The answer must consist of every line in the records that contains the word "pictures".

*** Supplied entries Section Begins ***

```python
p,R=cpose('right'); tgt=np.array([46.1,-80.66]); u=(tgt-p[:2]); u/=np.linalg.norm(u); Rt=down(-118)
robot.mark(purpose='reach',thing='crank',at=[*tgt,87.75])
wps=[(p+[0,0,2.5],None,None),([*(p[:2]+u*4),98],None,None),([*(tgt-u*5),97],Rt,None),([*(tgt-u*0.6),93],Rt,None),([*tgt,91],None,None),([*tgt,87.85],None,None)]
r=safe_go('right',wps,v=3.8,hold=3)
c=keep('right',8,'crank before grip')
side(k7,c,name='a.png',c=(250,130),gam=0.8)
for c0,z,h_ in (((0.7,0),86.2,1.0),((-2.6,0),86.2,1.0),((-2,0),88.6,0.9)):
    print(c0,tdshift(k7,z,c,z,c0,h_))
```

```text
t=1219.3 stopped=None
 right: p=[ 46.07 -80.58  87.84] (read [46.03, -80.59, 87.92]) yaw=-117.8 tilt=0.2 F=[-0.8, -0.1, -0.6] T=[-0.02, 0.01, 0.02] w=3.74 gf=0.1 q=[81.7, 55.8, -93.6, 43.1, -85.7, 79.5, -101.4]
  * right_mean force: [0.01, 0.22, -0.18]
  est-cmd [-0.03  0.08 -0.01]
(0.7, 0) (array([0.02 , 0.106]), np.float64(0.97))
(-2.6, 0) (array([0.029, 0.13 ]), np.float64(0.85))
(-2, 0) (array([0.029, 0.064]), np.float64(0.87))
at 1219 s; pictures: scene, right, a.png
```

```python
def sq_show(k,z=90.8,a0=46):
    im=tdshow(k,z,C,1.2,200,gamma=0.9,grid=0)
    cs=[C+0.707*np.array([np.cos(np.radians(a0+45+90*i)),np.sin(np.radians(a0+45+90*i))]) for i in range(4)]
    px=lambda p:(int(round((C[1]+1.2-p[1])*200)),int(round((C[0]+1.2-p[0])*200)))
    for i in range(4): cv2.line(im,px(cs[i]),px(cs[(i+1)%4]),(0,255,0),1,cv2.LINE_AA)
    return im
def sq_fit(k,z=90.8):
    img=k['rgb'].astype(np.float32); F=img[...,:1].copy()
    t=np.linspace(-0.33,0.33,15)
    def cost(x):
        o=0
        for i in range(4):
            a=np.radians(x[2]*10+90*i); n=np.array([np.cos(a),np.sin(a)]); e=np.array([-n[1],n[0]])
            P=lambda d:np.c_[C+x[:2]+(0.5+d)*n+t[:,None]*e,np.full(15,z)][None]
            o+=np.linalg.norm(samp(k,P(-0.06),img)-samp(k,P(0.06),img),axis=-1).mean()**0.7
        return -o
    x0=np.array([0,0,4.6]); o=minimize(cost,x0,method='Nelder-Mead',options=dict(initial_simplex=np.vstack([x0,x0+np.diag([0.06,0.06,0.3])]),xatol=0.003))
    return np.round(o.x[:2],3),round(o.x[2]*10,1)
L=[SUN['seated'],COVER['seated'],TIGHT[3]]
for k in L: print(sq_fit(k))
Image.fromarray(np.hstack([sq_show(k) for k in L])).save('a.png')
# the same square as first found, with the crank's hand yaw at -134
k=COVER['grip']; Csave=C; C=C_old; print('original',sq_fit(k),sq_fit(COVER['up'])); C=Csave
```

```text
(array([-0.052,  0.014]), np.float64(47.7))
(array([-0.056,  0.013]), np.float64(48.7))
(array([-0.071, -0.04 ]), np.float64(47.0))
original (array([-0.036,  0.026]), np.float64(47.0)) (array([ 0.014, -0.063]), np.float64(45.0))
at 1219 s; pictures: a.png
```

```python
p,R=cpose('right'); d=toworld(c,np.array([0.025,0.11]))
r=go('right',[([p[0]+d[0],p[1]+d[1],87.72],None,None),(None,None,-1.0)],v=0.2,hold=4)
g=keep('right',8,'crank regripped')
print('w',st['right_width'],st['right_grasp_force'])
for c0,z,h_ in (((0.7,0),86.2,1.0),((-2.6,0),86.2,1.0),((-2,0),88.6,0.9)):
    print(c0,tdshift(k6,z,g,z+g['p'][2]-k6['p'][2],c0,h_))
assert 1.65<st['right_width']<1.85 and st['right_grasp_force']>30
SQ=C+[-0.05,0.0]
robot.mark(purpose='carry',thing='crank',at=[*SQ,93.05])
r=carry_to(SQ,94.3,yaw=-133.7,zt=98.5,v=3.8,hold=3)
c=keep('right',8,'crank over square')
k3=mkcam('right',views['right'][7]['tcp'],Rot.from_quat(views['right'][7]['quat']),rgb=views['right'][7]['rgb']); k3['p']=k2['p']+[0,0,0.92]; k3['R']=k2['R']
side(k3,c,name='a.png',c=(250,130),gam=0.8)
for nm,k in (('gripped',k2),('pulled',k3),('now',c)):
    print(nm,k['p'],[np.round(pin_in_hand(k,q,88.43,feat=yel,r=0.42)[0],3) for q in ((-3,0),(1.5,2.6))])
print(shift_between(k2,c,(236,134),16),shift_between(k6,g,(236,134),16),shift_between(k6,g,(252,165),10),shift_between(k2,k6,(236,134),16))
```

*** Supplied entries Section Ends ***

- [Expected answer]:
at 1219 s; pictures: scene, right, a.png
at 1219 s; pictures: a.png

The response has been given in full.